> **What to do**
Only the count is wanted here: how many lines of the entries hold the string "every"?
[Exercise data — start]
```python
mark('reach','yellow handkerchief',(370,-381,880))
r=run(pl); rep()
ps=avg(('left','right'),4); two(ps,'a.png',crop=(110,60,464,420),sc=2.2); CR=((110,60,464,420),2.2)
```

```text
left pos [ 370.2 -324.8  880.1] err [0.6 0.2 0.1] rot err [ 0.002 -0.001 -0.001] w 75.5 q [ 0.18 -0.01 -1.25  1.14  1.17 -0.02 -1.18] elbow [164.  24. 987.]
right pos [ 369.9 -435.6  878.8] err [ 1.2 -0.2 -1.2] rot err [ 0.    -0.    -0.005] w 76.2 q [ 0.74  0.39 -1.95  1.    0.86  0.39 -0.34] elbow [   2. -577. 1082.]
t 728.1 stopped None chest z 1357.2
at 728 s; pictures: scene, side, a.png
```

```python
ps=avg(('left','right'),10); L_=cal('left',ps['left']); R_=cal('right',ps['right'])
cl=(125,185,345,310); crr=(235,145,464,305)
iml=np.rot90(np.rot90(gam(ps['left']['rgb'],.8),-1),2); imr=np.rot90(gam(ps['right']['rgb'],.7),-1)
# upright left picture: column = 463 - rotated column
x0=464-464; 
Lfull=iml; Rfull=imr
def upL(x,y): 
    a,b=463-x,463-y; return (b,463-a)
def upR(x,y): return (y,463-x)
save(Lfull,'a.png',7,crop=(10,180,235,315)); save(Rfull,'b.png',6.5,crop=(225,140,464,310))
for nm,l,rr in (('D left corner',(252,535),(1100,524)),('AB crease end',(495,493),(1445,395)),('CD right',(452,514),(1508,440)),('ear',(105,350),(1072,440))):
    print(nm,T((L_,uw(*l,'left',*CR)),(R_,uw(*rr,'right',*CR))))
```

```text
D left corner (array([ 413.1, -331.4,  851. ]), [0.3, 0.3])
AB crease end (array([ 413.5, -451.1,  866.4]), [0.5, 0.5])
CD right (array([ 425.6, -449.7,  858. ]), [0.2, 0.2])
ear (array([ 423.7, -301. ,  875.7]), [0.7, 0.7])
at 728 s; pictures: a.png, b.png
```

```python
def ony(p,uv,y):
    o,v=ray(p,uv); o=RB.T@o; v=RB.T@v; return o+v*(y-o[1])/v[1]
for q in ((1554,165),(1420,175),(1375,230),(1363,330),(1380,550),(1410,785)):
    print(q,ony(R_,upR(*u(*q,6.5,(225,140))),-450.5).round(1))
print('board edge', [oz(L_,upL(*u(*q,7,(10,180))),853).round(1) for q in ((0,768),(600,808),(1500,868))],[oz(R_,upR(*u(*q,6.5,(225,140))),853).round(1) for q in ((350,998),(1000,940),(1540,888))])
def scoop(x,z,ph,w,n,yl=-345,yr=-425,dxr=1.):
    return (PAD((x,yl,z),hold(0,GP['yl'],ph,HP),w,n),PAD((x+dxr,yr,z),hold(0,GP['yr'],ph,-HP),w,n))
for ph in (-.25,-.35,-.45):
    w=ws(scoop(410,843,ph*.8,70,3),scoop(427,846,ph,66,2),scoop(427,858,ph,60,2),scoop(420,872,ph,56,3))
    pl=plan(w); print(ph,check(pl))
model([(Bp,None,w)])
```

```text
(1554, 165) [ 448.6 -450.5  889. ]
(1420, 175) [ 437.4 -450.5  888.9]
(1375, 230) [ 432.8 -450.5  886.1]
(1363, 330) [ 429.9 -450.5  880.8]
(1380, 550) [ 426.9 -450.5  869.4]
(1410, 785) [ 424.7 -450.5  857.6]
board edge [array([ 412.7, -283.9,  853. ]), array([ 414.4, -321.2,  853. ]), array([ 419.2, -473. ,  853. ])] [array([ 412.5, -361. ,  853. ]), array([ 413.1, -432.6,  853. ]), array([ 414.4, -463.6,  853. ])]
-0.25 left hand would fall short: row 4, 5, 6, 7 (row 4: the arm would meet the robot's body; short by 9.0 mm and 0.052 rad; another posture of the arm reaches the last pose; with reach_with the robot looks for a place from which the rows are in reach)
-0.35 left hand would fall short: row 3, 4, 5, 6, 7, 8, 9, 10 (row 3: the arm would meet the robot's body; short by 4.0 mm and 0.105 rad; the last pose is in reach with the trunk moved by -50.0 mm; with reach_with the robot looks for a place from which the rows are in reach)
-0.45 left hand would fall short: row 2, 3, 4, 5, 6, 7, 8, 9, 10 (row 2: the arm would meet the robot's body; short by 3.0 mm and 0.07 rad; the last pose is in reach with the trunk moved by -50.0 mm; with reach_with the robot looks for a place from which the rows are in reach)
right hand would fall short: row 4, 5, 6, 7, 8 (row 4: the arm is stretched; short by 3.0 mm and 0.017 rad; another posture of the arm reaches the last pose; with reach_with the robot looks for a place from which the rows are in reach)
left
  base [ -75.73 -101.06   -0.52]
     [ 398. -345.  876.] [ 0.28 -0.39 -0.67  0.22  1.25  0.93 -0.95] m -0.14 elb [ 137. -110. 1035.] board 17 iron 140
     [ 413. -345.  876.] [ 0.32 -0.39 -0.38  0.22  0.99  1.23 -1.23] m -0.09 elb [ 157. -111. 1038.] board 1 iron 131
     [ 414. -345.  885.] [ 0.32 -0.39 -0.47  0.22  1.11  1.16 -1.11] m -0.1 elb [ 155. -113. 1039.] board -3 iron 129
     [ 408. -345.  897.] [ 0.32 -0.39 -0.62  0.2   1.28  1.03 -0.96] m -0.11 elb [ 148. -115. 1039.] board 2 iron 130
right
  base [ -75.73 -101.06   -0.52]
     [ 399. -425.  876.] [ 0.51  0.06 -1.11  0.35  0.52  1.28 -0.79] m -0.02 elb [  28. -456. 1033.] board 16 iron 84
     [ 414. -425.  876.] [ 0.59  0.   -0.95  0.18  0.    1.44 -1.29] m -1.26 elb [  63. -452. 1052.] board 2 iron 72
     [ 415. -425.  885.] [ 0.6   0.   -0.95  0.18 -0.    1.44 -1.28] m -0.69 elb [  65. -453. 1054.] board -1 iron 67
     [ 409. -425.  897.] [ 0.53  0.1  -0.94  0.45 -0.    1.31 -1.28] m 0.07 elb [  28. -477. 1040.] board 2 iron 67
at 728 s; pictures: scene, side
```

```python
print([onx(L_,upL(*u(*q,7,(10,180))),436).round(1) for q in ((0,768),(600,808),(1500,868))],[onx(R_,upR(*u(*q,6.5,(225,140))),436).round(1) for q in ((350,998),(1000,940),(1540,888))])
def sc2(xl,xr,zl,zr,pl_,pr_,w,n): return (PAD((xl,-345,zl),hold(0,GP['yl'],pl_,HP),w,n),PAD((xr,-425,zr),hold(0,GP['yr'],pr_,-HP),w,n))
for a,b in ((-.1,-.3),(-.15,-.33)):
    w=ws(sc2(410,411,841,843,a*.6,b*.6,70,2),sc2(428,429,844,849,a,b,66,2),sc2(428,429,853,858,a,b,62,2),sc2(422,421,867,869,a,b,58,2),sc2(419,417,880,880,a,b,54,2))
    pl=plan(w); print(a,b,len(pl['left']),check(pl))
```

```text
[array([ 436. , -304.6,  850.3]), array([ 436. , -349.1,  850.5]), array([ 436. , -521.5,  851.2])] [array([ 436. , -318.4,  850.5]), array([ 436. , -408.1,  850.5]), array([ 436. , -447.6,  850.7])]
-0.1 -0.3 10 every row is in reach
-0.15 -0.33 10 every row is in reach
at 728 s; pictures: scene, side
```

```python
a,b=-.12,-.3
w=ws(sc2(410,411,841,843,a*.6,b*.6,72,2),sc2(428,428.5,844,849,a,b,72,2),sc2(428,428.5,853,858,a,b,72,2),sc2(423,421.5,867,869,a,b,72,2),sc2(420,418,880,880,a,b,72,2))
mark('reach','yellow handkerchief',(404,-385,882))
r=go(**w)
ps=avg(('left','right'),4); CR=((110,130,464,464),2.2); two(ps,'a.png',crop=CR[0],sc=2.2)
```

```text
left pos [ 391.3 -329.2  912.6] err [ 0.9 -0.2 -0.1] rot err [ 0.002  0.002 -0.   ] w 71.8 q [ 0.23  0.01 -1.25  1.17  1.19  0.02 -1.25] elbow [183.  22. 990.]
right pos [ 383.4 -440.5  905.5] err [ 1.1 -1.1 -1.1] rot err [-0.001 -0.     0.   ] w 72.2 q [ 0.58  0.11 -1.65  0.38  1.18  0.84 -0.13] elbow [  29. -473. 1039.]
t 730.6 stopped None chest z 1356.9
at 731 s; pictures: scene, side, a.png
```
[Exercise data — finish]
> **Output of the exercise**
2